A Personalized Diet Study to Reduce Glycemic Exposure

NYU Langone Health

Status

Completed

Conditions

Pre-diabetes

Overweight and Obesity

Treatments

Behavioral: mHealth

Behavioral: Personalized mHealth

Study type

Interventional

Funder types

Other

Identifiers

NCT03336411

17-00741

Details and patient eligibility

About

The aim of this 2-phase, randomized clinical trial will be to examine the effects of two behavioral weight loss interventions on weight loss.
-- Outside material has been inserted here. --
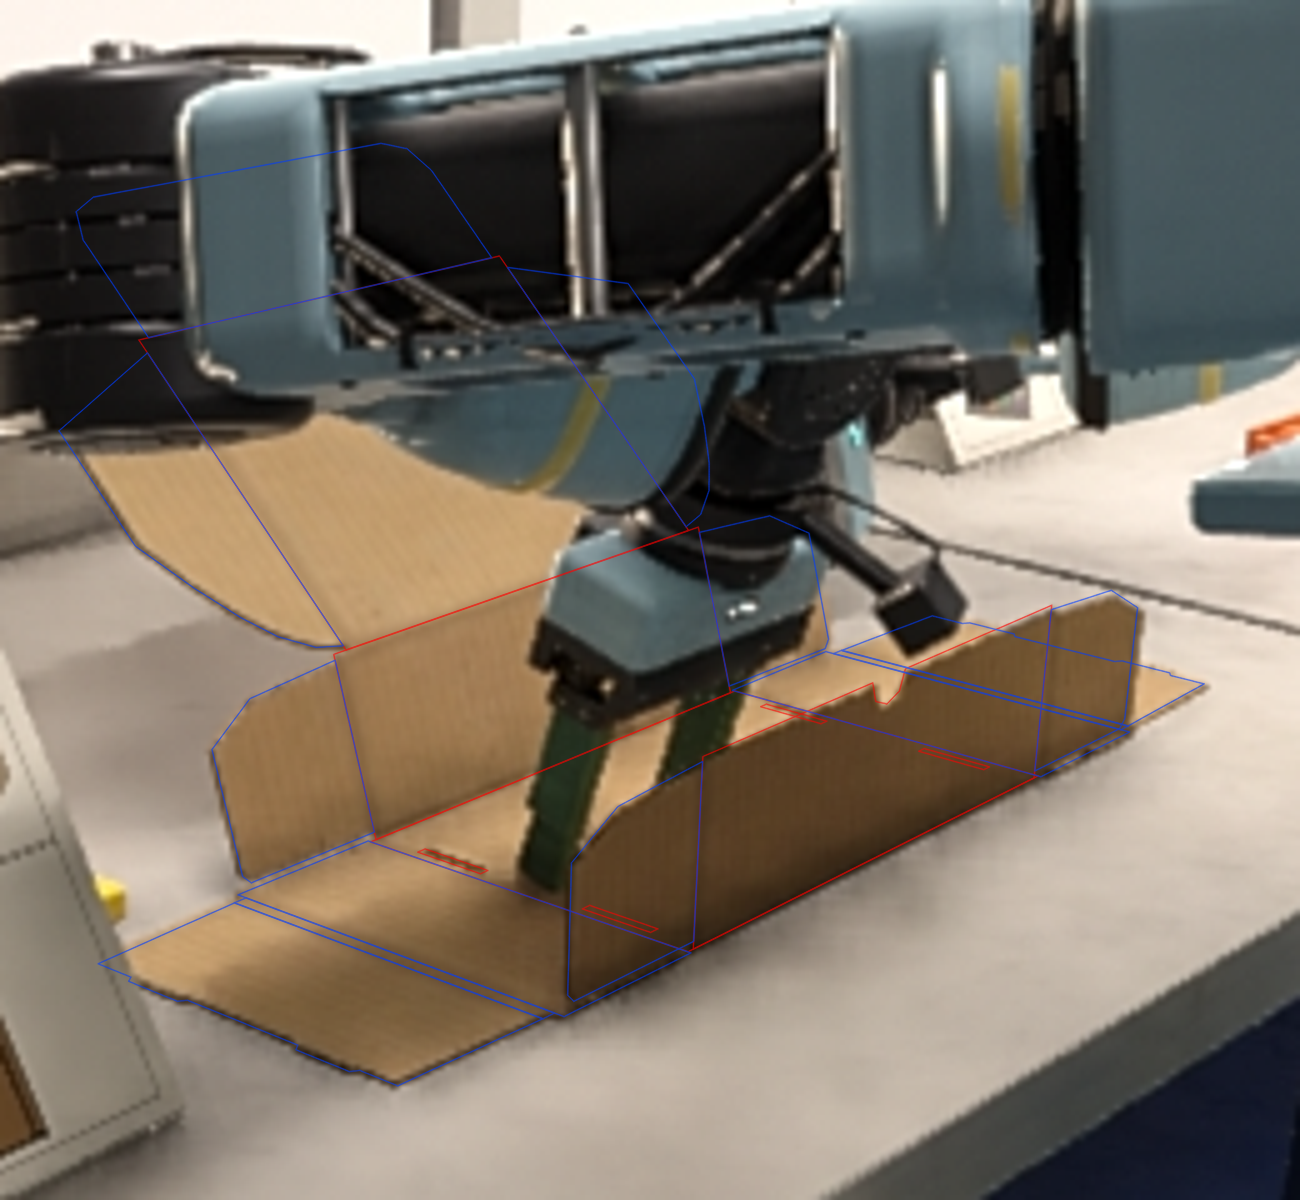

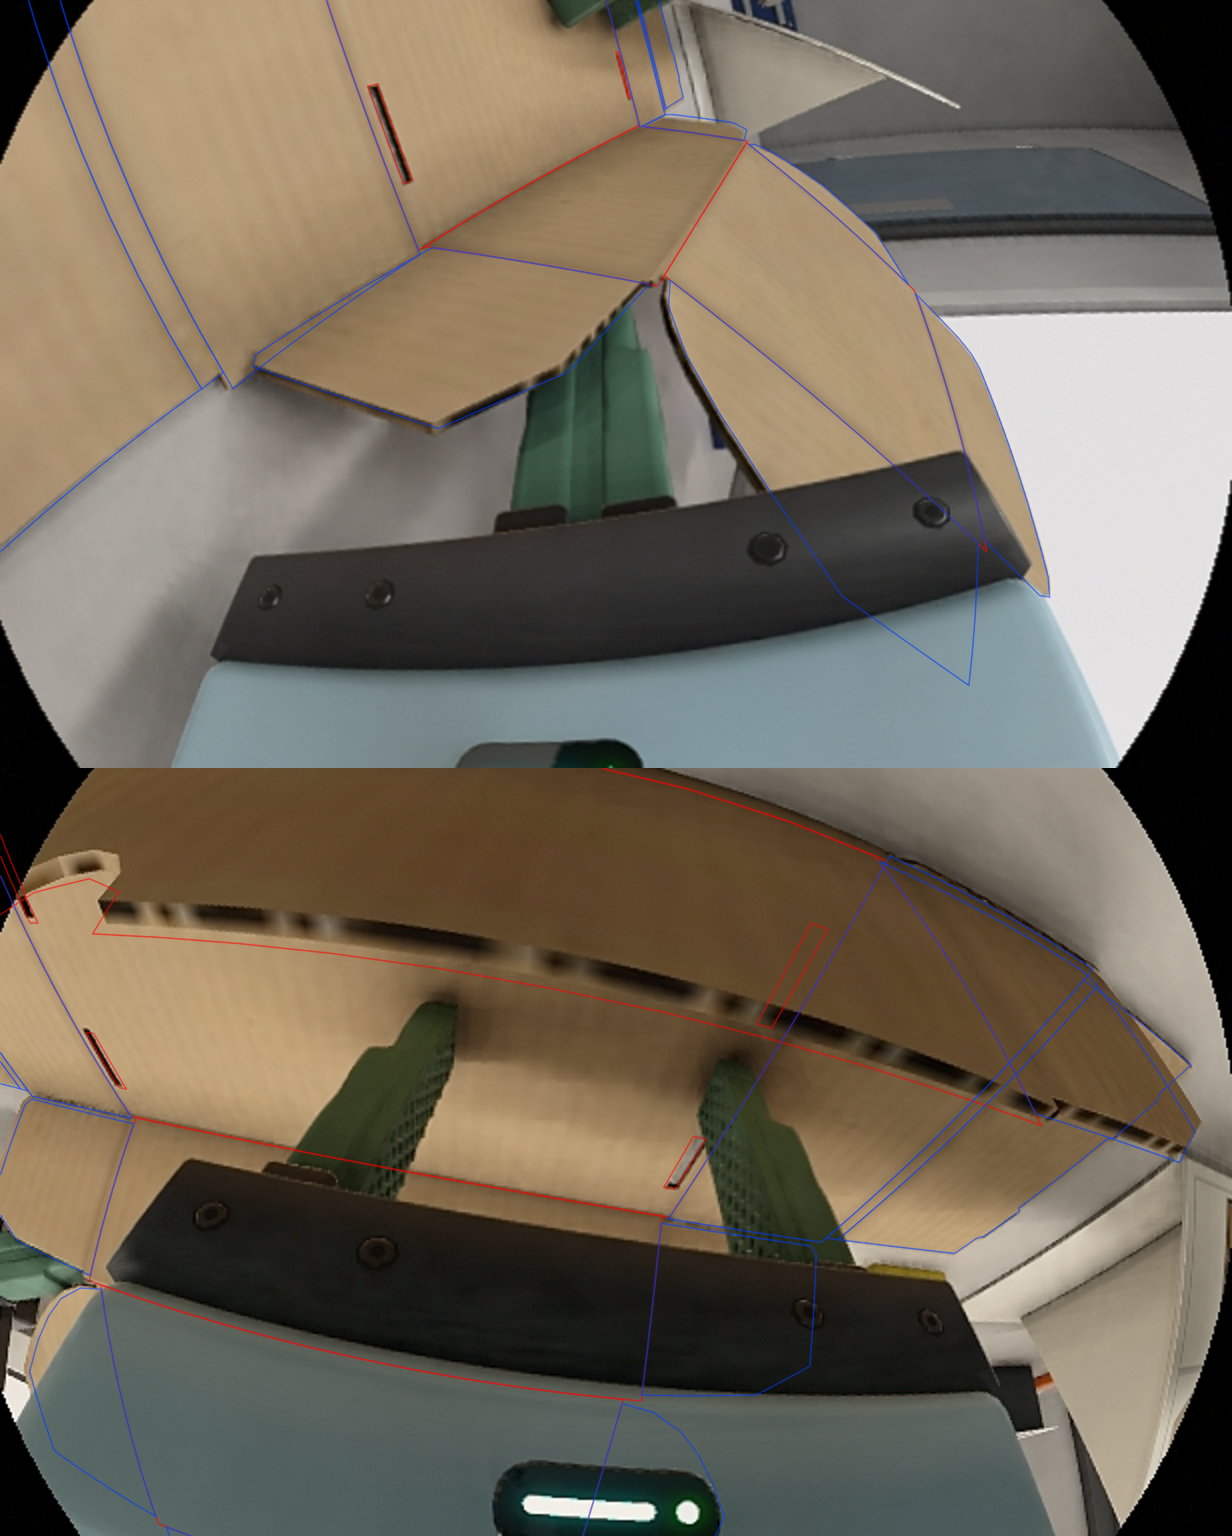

This study will be conducted in 200 overweight or obese prediabetic individuals recruited from community-based settings.. Phase 1 will include 6-months of active intervention. Phase 2 will consist of 6-months of maintenance and observation. Measurements will occur at screening, baseline, 3, 6, and 12 months. Participants will be randomized with equal allocation to 2 groups: (1) a standardized behavioral weight loss intervention with a one-size-fits-all regimen that includes counseling about restriction of calories and calories from fat, and physical activity, delivered using mHealth technology, or (2) all of the elements of mHealth, plus personalized dietary recommendations to minimize glycemic response to meals. Participants will be required to attend 6 separate visits over both phases of the study.

Enrollment

269 patients

Sex

All

Ages

18 to 80 years old

Volunteers

Accepts Healthy Volunteers

Inclusion criteria

Healthy overweight or obese prediabetic (HbA1c <8.0%)
BMI ≥27 kg/m2
Oral medications with metformin, sulfonylureas, DPP4 inhibitors
Posses smartphone or use study loaner smartphone

Exclusion criteria

unable or unwilling to provide informed consent
unable to participate meaningfully in an intervention that involves self-monitoring using software available in English (e.g., due to uncorrected sight impairment, illiterate, non-English-speaking, dementia)
unwilling to accept randomization assignment
women who pregnant, or plan to become pregnant in the next 13 months, or who become pregnant during the study
institutionalized (e.g., in a nursing home or personal care facility, or those who are incarcerated and have limited control over diet)
unwilling to delay bariatric surgery for the next 12 months
diagnosed with heart disease, kidney disease, or retinopathy, (to rule-out those with long-standing T2D)
chronically active inflammatory or neoplastic disease in the past 3 years
diagnosed with a chronic gastrointestinal disorder (e.g. inflammatory bowel disease or celiac disease)
diagnosed with active infection requiring antibiotics in the last 3 months or who develop an active infection requiring antibiotics during the study
taking medications containing acetaminophen and are unwilling or unable to discontinue its use during the study (acetaminophen affects the accuracy of the continuous glucose monitoring [CGM] device)
taking chronic immunosuppressive medications or used them in the 3 months prior to participation, or during the study
managing glycemia with insulin, GLP-I agonists (exenatide, liraglutide, lixisenatide, albiglutide, dulaglutide), insulin secretagogues (Glimepiride, Glipizide, Glyburide, Repaglinide, Nateglinide), or SGLT2 inhibitors (canagliflozin, dapagliflozin, empagliflozin, empagliflozin/metformin, dapagliflozin/metformin)
prescribed medications expected to result in weight loss such as Orlistat, Naltrexone, Bupropion, Lorcaserin, Phentermine, Topiramate, or Liraglutide, and who are unwilling to delay treatment with these medications for the next 12 months
+/- 5% weight change within last month at screening
a eGFR <60 mL/min/1.73m2
younger than 18 or older than 80 years old.